Article published on Moneycontrol on 30 March 2017. Please click here for the link
In India, the initiation of the committee process was expected to make policy rate decisions more scientific, more debated and bias-free.
Before the formation of the Monetary Policy Committee (MPC), the RBI policy rate formulation used to be a one-man decision, that of the Governor. There was a Technical Advisory Committee (TAC) meeting held before the Policy Review meeting, but the advice of the TAC was not binding on the Governor. Globally, most central banks take decision through the committee process. In a study conducted by Mahadeva and Sterne in 2001 found that of the 94 central banks in their sample, 79 take decisions in a committee.
In India, the initiation of the committee process was expected to make policy rate decisions more scientific, more debated and bias-free. The conceptualization of the committee process was done by the Government during the tenure of Dr Raghuram Rajan. He supported the committee process, stating the benefits: (a) multiple heads are better than one (b) it takes the pressure off one individual and (c) scope for mistakes is that much lower. The implementation of the MPC happened immediately after the tenure of Dr Rajan; the Policy Review meeting held on 4 Oct 2016 was the first ‘committee’ meeting. It is a 6-person committee, comprising 3 persons from the RBI (including the Governor) and 3 external economists nominated by the Government.

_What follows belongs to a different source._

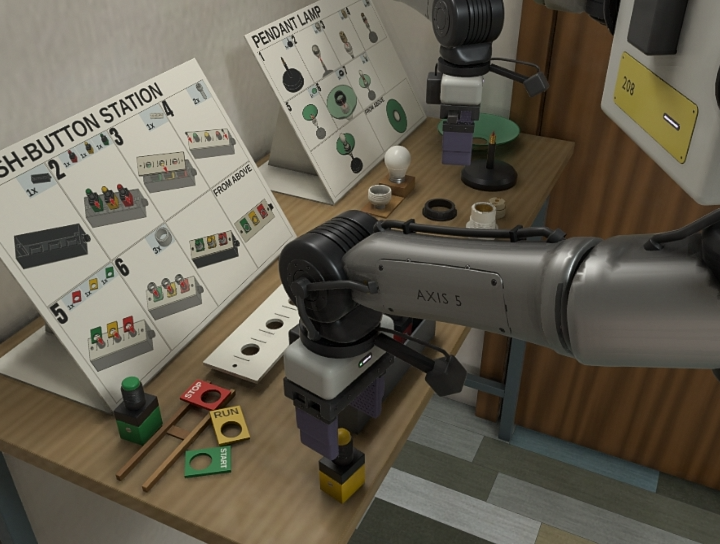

However, the way the committee has functioned so far has not been upto expectations of market participants. There have been three committee meetings so far, and in all the three meetings, voting has been 6-0 in favour of the decision taken. While there is nothing wrong in unanimity, the point of debate is that we are not in a phase of secular uptrend or secular downtrend of interest rates. Complete unanimity implies a lack of healthy difference of opinion, expected during a juncture of change from ‘accommodative’ to ‘neutral’ policy stance, that too in a situation of after-effect of demonetization and inflation being broadly within target. The rationale given by the committee members for the decision taken, as published in the Minutes and stated during the post-meeting media interactions, at times does not give a solid argument in favour of the decision.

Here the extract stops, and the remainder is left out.